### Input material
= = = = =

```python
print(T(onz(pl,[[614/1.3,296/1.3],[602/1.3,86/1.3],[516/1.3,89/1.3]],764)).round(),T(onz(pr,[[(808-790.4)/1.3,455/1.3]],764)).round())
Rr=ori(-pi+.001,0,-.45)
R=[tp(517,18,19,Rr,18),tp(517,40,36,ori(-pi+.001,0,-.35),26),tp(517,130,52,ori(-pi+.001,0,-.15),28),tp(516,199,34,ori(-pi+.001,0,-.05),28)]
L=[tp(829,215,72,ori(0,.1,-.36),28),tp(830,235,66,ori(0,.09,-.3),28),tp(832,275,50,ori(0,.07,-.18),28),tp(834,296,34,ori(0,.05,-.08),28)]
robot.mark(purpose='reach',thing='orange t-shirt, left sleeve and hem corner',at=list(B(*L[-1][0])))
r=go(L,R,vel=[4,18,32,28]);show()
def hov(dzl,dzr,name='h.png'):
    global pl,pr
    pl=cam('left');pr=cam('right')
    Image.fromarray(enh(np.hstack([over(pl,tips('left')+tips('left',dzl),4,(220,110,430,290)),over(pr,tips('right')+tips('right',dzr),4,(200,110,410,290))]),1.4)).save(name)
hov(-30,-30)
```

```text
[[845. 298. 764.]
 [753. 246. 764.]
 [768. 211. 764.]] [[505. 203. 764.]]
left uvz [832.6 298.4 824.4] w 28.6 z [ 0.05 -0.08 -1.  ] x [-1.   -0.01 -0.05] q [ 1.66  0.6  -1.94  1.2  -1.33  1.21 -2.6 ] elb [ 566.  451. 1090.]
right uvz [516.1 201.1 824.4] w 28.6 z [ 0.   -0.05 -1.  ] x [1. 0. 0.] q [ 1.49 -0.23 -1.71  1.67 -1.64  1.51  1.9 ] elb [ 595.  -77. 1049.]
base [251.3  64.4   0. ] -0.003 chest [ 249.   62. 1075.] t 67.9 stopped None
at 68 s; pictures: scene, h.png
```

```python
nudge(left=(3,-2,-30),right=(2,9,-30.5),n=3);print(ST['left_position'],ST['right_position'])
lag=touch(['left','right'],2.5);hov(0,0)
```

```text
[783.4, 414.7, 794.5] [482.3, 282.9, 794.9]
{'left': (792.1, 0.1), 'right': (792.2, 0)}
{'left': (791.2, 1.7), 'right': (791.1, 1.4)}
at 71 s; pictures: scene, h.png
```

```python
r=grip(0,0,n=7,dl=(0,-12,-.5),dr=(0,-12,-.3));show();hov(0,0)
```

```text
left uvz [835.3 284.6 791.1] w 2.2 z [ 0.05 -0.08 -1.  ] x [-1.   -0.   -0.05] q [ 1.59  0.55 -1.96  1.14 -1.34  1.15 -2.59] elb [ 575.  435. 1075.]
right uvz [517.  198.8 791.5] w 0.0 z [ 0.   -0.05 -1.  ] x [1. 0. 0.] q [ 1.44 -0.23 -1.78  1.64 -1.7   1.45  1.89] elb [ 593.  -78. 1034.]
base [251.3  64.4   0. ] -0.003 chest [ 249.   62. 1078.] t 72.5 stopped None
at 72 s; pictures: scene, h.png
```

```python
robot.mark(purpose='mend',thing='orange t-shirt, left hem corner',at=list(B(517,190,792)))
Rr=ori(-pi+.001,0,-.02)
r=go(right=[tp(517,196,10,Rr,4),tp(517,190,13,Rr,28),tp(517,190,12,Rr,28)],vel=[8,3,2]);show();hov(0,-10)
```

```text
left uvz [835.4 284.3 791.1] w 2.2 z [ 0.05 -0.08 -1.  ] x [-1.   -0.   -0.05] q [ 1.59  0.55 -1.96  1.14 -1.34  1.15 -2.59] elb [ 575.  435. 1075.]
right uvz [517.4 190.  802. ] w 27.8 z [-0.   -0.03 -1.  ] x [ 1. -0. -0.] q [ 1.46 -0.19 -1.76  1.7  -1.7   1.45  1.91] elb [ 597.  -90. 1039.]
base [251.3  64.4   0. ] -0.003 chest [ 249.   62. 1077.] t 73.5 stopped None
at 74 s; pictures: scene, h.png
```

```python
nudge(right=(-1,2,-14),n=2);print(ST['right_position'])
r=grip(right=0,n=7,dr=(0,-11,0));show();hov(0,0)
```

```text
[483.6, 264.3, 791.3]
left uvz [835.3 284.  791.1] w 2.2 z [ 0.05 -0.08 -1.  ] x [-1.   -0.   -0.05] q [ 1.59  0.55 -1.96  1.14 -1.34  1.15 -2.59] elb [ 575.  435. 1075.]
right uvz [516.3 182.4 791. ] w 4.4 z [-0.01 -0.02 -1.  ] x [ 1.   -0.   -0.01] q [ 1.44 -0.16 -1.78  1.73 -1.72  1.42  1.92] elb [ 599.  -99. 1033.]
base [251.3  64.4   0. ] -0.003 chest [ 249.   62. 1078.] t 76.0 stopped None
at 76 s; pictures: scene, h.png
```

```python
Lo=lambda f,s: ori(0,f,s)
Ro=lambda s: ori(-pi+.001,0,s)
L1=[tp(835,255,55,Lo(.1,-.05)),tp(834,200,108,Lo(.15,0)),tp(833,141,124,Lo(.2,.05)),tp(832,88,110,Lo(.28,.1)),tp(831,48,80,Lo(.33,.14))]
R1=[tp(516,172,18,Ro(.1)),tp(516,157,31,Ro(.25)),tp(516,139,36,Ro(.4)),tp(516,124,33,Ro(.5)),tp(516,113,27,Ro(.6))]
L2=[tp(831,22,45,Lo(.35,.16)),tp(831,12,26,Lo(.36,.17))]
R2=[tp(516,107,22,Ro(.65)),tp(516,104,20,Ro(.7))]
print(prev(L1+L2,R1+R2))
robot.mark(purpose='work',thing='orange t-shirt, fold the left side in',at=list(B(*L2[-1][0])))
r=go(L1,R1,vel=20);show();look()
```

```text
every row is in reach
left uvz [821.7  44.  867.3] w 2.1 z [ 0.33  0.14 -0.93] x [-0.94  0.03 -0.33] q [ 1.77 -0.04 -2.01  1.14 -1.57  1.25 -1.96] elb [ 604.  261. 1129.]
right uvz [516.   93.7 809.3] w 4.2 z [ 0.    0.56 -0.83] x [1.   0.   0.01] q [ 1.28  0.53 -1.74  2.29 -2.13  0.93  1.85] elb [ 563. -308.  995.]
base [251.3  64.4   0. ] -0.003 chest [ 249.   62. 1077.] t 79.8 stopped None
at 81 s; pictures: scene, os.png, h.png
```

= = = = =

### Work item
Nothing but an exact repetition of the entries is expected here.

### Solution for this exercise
```python
print(T(onz(pl,[[614/1.3,296/1.3],[602/1.3,86/1.3],[516/1.3,89/1.3]],764)).round(),T(onz(pr,[[(808-790.4)/1.3,455/1.3]],764)).round())
Rr=ori(-pi+.001,0,-.45)
R=[tp(517,18,19,Rr,18),tp(517,40,36,ori(-pi+.001,0,-.35),26),tp(517,130,52,ori(-pi+.001,0,-.15),28),tp(516,199,34,ori(-pi+.001,0,-.05),28)]
L=[tp(829,215,72,ori(0,.1,-.36),28),tp(830,235,66,ori(0,.09,-.3),28),tp(832,275,50,ori(0,.07,-.18),28),tp(834,296,34,ori(0,.05,-.08),28)]
robot.mark(purpose='reach',thing='orange t-shirt, left sleeve and hem corner',at=list(B(*L[-1][0])))
r=go(L,R,vel=[4,18,32,28]);show()
def hov(dzl,dzr,name='h.png'):
    global pl,pr
    pl=cam('left');pr=cam('right')
    Image.fromarray(enh(np.hstack([over(pl,tips('left')+tips('left',dzl),4,(220,110,430,290)),over(pr,tips('right')+tips('right',dzr),4,(200,110,410,290))]),1.4)).save(name)
hov(-30,-30)
```

```text
[[845. 298. 764.]
 [753. 246. 764.]
 [768. 211. 764.]] [[505. 203. 764.]]
left uvz [832.6 298.4 824.4] w 28.6 z [ 0.05 -0.08 -1.  ] x [-1.   -0.01 -0.05] q [ 1.66  0.6  -1.94  1.2  -1.33  1.21 -2.6 ] elb [ 566.  451. 1090.]
right uvz [516.1 201.1 824.4] w 28.6 z [ 0.   -0.05 -1.  ] x [1. 0. 0.] q [ 1.49 -0.23 -1.71  1.67 -1.64  1.51  1.9 ] elb [ 595.  -77. 1049.]
base [251.3  64.4   0. ] -0.003 chest [ 249.   62. 1075.] t 67.9 stopped None
at 68 s; pictures: scene, h.png
```

```python
nudge(left=(3,-2,-30),right=(2,9,-30.5),n=3);print(ST['left_position'],ST['right_position'])
lag=touch(['left','right'],2.5);hov(0,0)
```

```text
[783.4, 414.7, 794.5] [482.3, 282.9, 794.9]
{'left': (792.1, 0.1), 'right': (792.2, 0)}
{'left': (791.2, 1.7), 'right': (791.1, 1.4)}
at 71 s; pictures: scene, h.png
```

```python
r=grip(0,0,n=7,dl=(0,-12,-.5),dr=(0,-12,-.3));show();hov(0,0)
```

```text
left uvz [835.3 284.6 791.1] w 2.2 z [ 0.05 -0.08 -1.  ] x [-1.   -0.   -0.05] q [ 1.59  0.55 -1.96  1.14 -1.34  1.15 -2.59] elb [ 575.  435. 1075.]
right uvz [517.  198.8 791.5] w 0.0 z [ 0.   -0.05 -1.  ] x [1. 0. 0.] q [ 1.44 -0.23 -1.78  1.64 -1.7   1.45  1.89] elb [ 593.  -78. 1034.]
base [251.3  64.4   0. ] -0.003 chest [ 249.   62. 1078.] t 72.5 stopped None
at 72 s; pictures: scene, h.png
```

```python
robot.mark(purpose='mend',thing='orange t-shirt, left hem corner',at=list(B(517,190,792)))
Rr=ori(-pi+.001,0,-.02)
r=go(right=[tp(517,196,10,Rr,4),tp(517,190,13,Rr,28),tp(517,190,12,Rr,28)],vel=[8,3,2]);show();hov(0,-10)
```

```text
left uvz [835.4 284.3 791.1] w 2.2 z [ 0.05 -0.08 -1.  ] x [-1.   -0.   -0.05] q [ 1.59  0.55 -1.96  1.14 -1.34  1.15 -2.59] elb [ 575.  435. 1075.]
right uvz [517.4 190.  802. ] w 27.8 z [-0.   -0.03 -1.  ] x [ 1. -0. -0.] q [ 1.46 -0.19 -1.76  1.7  -1.7   1.45  1.91] elb [ 597.  -90. 1039.]
base [251.3  64.4   0. ] -0.003 chest [ 249.   62. 1077.] t 73.5 stopped None
at 74 s; pictures: scene, h.png
```

```python
nudge(right=(-1,2,-14),n=2);print(ST['right_position'])
r=grip(right=0,n=7,dr=(0,-11,0));show();hov(0,0)
```

```text
[483.6, 264.3, 791.3]
left uvz [835.3 284.  791.1] w 2.2 z [ 0.05 -0.08 -1.  ] x [-1.   -0.   -0.05] q [ 1.59  0.55 -1.96  1.14 -1.34  1.15 -2.59] elb [ 575.  435. 1075.]
right uvz [516.3 182.4 791. ] w 4.4 z [-0.01 -0.02 -1.  ] x [ 1.   -0.   -0.01] q [ 1.44 -0.16 -1.78  1.73 -1.72  1.42  1.92] elb [ 599.  -99. 1033.]
base [251.3  64.4   0. ] -0.003 chest [ 249.   62. 1078.] t 76.0 stopped None
at 76 s; pictures: scene, h.png
```

```python
Lo=lambda f,s: ori(0,f,s)
Ro=lambda s: ori(-pi+.001,0,s)
L1=[tp(835,255,55,Lo(.1,-.05)),tp(834,200,108,Lo(.15,0)),tp(833,141,124,Lo(.2,.05)),tp(832,88,110,Lo(.28,.1)),tp(831,48,80,Lo(.33,.14))]
R1=[tp(516,172,18,Ro(.1)),tp(516,157,31,Ro(.25)),tp(516,139,36,Ro(.4)),tp(516,124,33,Ro(.5)),tp(516,113,27,Ro(.6))]
L2=[tp(831,22,45,Lo(.35,.16)),tp(831,12,26,Lo(.36,.17))]
R2=[tp(516,107,22,Ro(.65)),tp(516,104,20,Ro(.7))]
print(prev(L1+L2,R1+R2))
robot.mark(purpose='work',thing='orange t-shirt, fold the left side in',at=list(B(*L2[-1][0])))
r=go(L1,R1,vel=20);show();look()
```

```text
every row is in reach
left uvz [821.7  44.  867.3] w 2.1 z [ 0.33  0.14 -0.93] x [-0.94  0.03 -0.33] q [ 1.77 -0.04 -2.01  1.14 -1.57  1.25 -1.96] elb [ 604.  261. 1129.]
right uvz [516.   93.7 809.3] w 4.2 z [ 0.    0.56 -0.83] x [1.   0.   0.01] q [ 1.28  0.53 -1.74  2.29 -2.13  0.93  1.85] elb [ 563. -308.  995.]
base [251.3  64.4   0. ] -0.003 chest [ 249.   62. 1077.] t 79.8 stopped None
at 81 s; pictures: scene, os.png, h.png
```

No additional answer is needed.